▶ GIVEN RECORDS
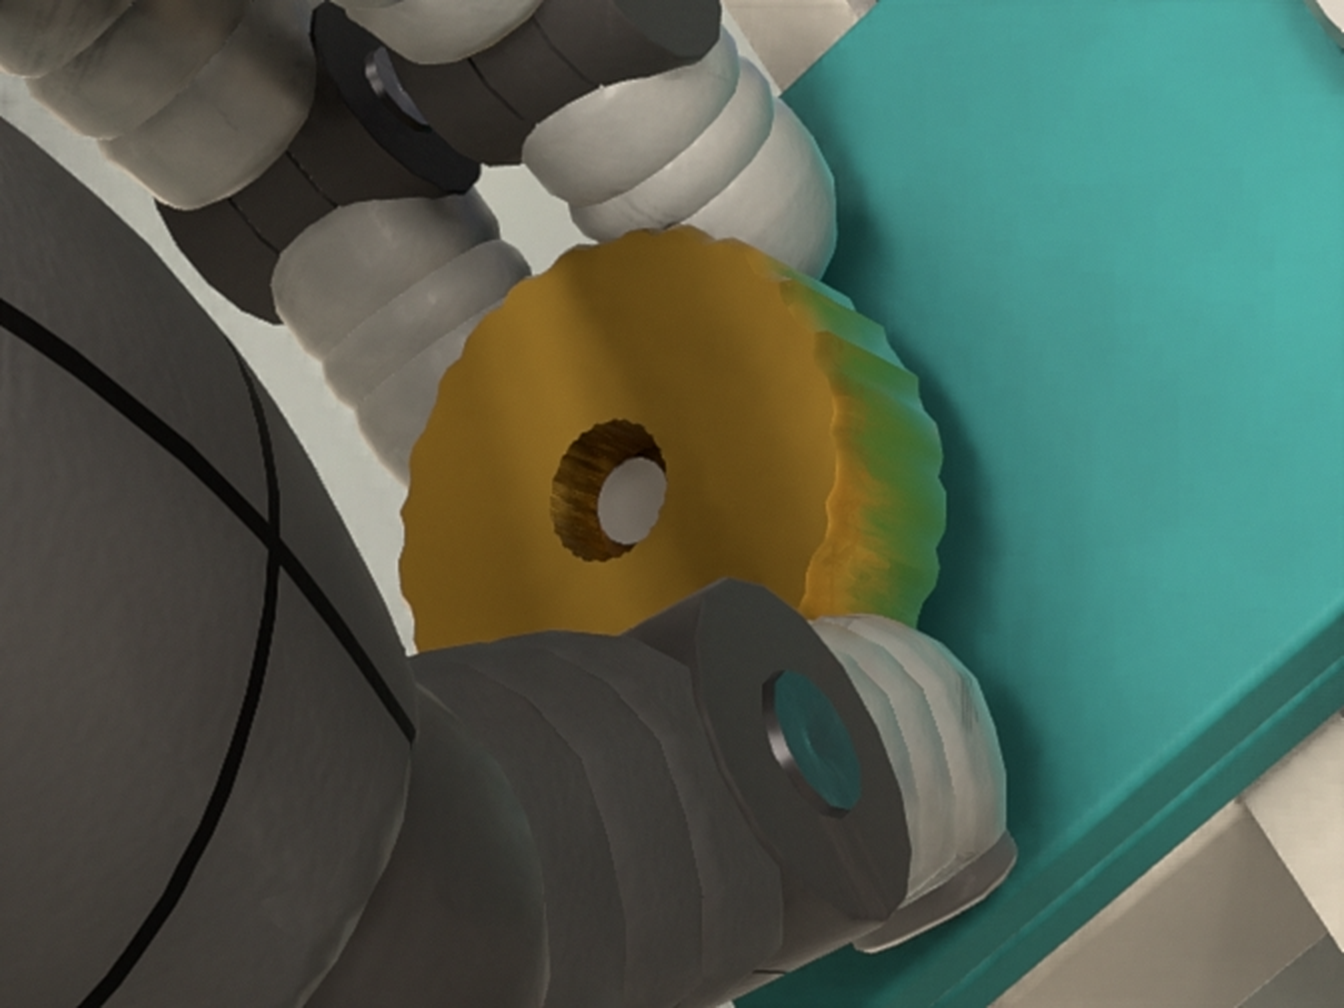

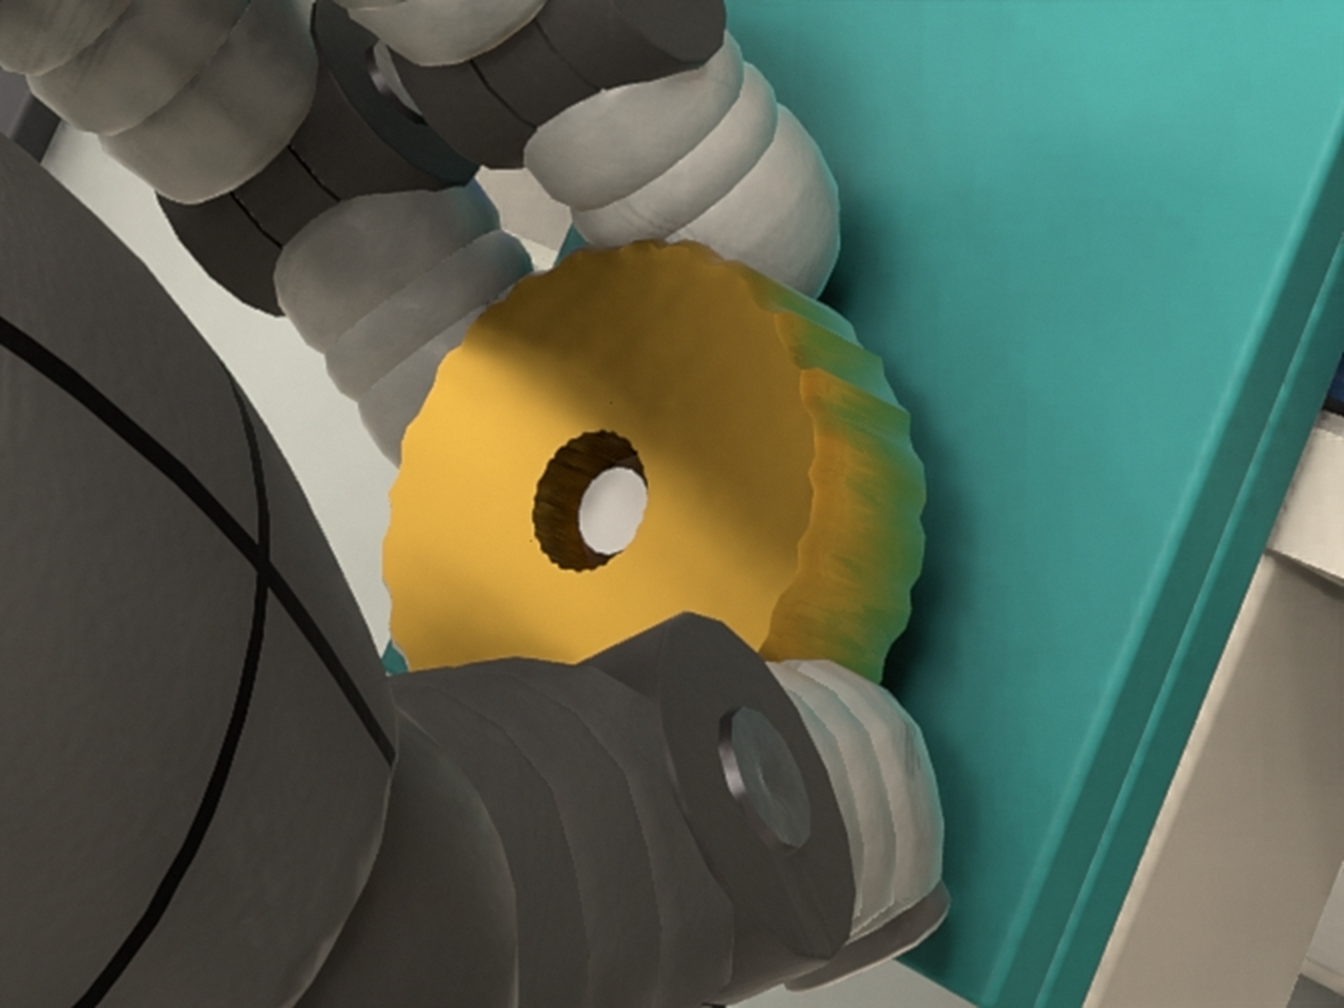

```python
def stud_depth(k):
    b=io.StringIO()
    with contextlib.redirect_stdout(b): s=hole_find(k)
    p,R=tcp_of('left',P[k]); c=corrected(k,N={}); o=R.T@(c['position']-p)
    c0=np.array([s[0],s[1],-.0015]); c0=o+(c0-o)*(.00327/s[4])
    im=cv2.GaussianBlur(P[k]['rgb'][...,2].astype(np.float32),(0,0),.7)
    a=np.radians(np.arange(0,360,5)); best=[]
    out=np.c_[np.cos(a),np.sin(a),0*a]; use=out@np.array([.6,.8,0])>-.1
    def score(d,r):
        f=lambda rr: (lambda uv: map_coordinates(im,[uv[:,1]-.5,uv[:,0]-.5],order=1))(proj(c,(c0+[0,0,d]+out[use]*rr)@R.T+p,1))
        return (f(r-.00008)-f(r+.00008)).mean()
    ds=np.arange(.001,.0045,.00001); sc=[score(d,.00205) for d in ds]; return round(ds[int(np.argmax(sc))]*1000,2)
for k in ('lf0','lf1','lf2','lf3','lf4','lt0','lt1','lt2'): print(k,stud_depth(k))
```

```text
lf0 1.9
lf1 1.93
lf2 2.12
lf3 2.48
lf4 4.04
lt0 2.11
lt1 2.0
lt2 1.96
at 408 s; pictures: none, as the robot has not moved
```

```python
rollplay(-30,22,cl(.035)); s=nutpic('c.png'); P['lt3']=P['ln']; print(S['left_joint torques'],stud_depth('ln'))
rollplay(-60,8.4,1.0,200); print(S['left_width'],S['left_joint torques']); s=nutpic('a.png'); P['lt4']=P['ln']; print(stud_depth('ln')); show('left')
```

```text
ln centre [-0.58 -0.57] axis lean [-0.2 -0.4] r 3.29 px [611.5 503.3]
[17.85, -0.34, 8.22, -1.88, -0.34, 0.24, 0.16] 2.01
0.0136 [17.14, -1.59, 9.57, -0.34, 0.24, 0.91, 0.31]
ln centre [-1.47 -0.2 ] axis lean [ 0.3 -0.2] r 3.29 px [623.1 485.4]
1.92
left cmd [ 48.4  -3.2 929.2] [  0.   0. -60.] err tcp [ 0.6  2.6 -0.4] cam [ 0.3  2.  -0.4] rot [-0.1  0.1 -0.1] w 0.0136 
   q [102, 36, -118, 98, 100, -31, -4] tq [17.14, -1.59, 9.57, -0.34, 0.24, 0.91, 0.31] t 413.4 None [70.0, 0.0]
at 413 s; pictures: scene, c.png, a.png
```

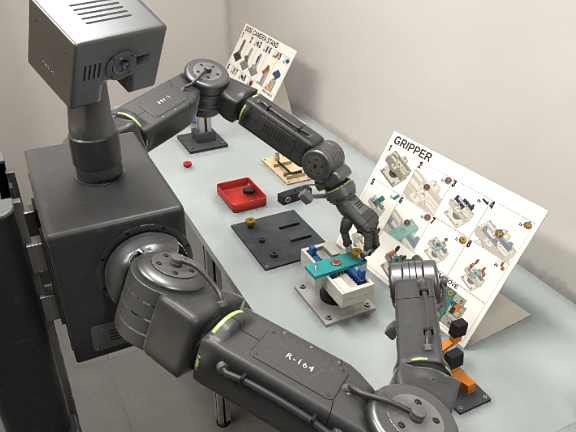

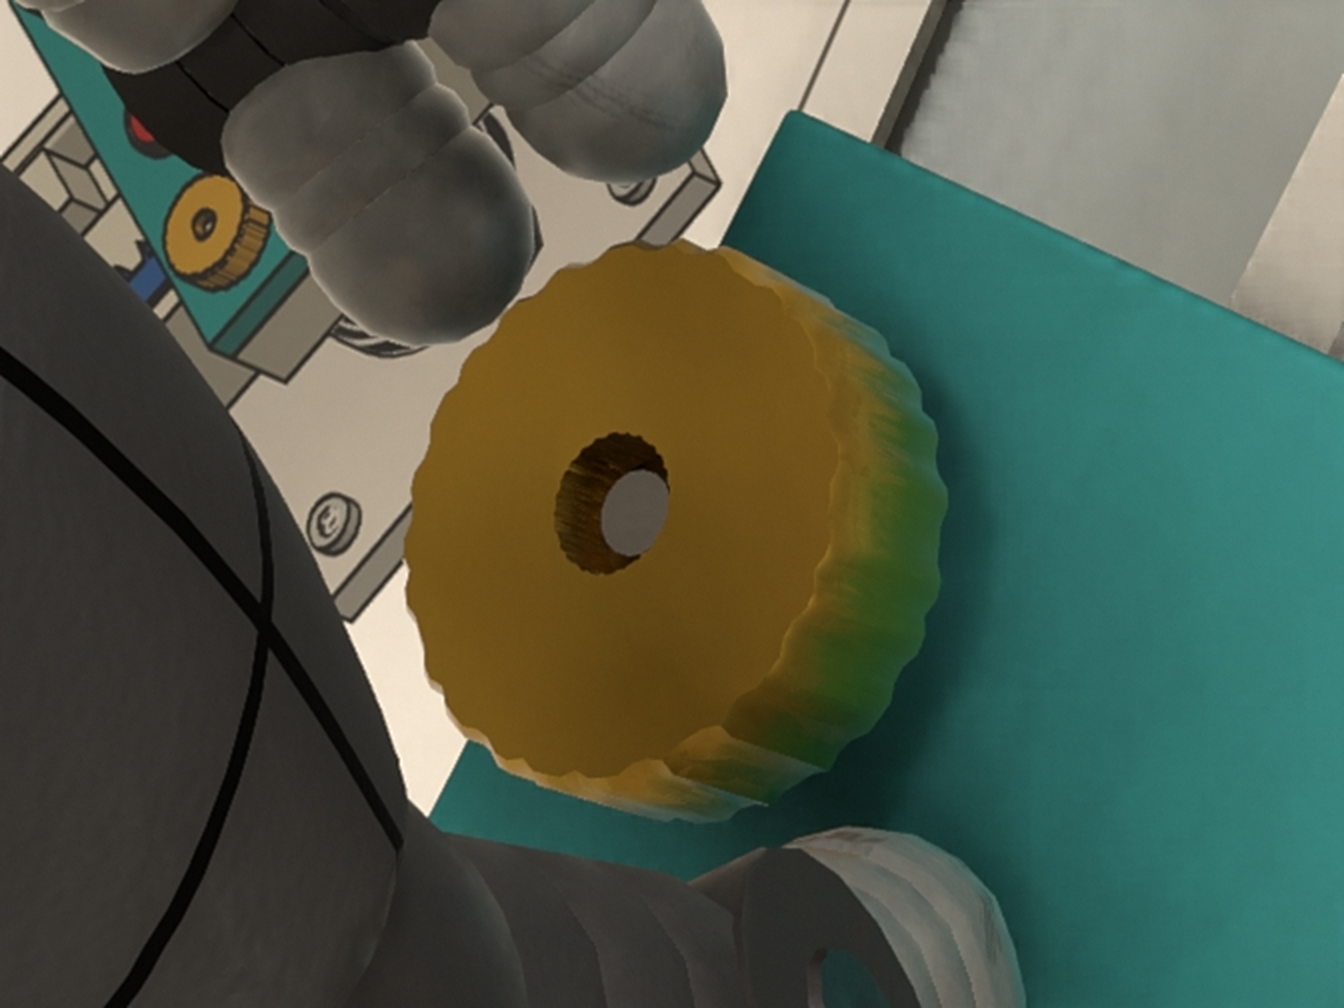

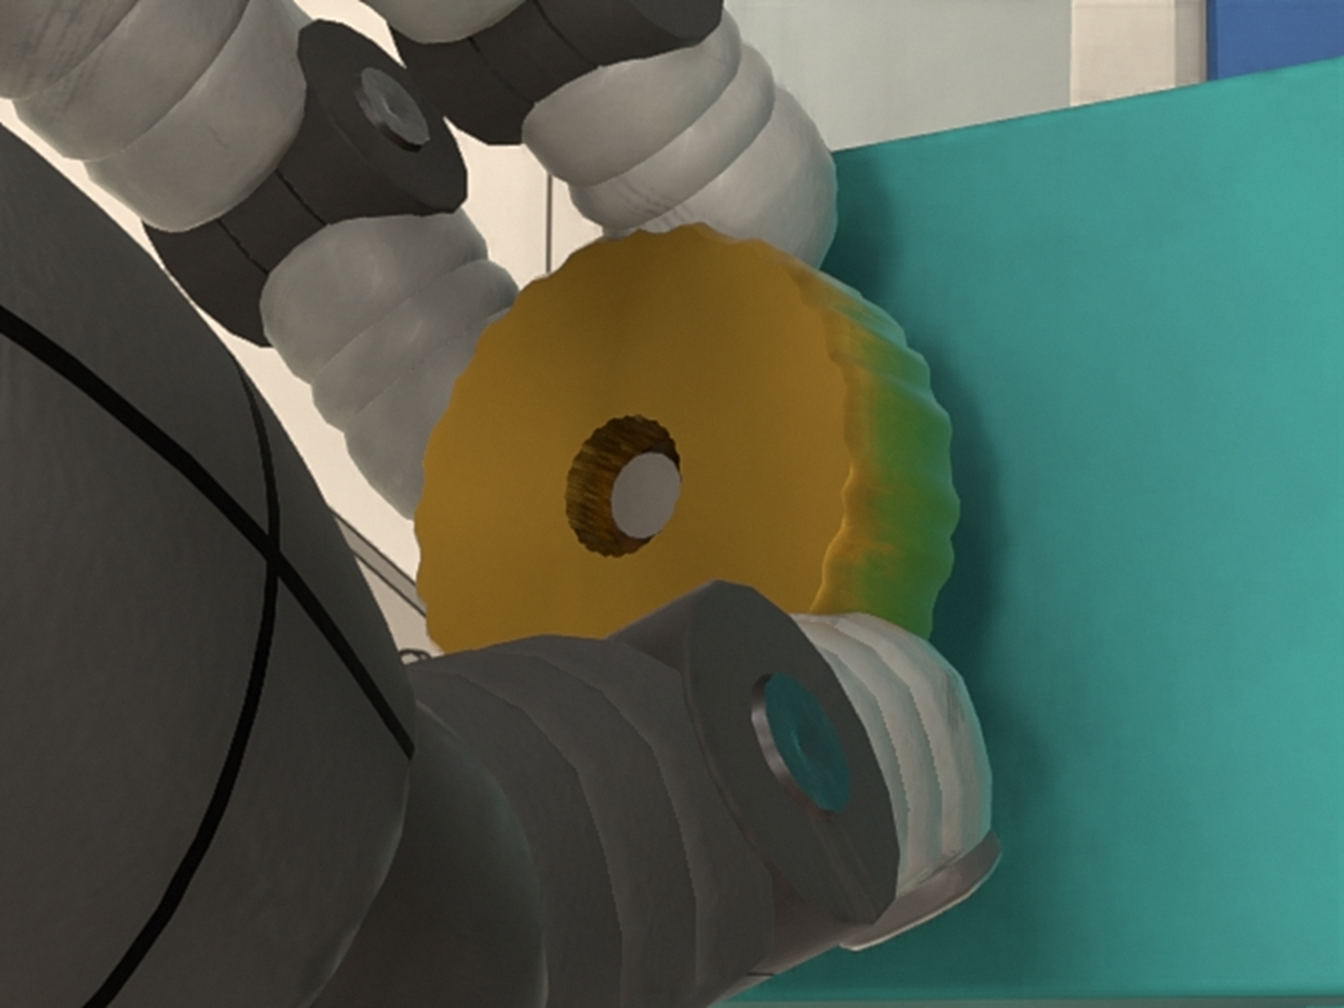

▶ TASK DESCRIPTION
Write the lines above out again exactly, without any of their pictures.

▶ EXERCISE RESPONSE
```python
def stud_depth(k):
    b=io.StringIO()
    with contextlib.redirect_stdout(b): s=hole_find(k)
    p,R=tcp_of('left',P[k]); c=corrected(k,N={}); o=R.T@(c['position']-p)
    c0=np.array([s[0],s[1],-.0015]); c0=o+(c0-o)*(.00327/s[4])
    im=cv2.GaussianBlur(P[k]['rgb'][...,2].astype(np.float32),(0,0),.7)
    a=np.radians(np.arange(0,360,5)); best=[]
    out=np.c_[np.cos(a),np.sin(a),0*a]; use=out@np.array([.6,.8,0])>-.1
    def score(d,r):
        f=lambda rr: (lambda uv: map_coordinates(im,[uv[:,1]-.5,uv[:,0]-.5],order=1))(proj(c,(c0+[0,0,d]+out[use]*rr)@R.T+p,1))
        return (f(r-.00008)-f(r+.00008)).mean()
    ds=np.arange(.001,.0045,.00001); sc=[score(d,.00205) for d in ds]; return round(ds[int(np.argmax(sc))]*1000,2)
for k in ('lf0','lf1','lf2','lf3','lf4','lt0','lt1','lt2'): print(k,stud_depth(k))
```

```text
lf0 1.9
lf1 1.93
lf2 2.12
lf3 2.48
lf4 4.04
lt0 2.11
lt1 2.0
lt2 1.96
at 408 s; pictures: none, as the robot has not moved
```

```python
rollplay(-30,22,cl(.035)); s=nutpic('c.png'); P['lt3']=P['ln']; print(S['left_joint torques'],stud_depth('ln'))
rollplay(-60,8.4,1.0,200); print(S['left_width'],S['left_joint torques']); s=nutpic('a.png'); P['lt4']=P['ln']; print(stud_depth('ln')); show('left')
```

```text
ln centre [-0.58 -0.57] axis lean [-0.2 -0.4] r 3.29 px [611.5 503.3]
[17.85, -0.34, 8.22, -1.88, -0.34, 0.24, 0.16] 2.01
0.0136 [17.14, -1.59, 9.57, -0.34, 0.24, 0.91, 0.31]
ln centre [-1.47 -0.2 ] axis lean [ 0.3 -0.2] r 3.29 px [623.1 485.4]
1.92
left cmd [ 48.4  -3.2 929.2] [  0.   0. -60.] err tcp [ 0.6  2.6 -0.4] cam [ 0.3  2.  -0.4] rot [-0.1  0.1 -0.1] w 0.0136 
   q [102, 36, -118, 98, 100, -31, -4] tq [17.14, -1.59, 9.57, -0.34, 0.24, 0.91, 0.31] t 413.4 None [70.0, 0.0]
at 413 s; pictures: scene, c.png, a.png
```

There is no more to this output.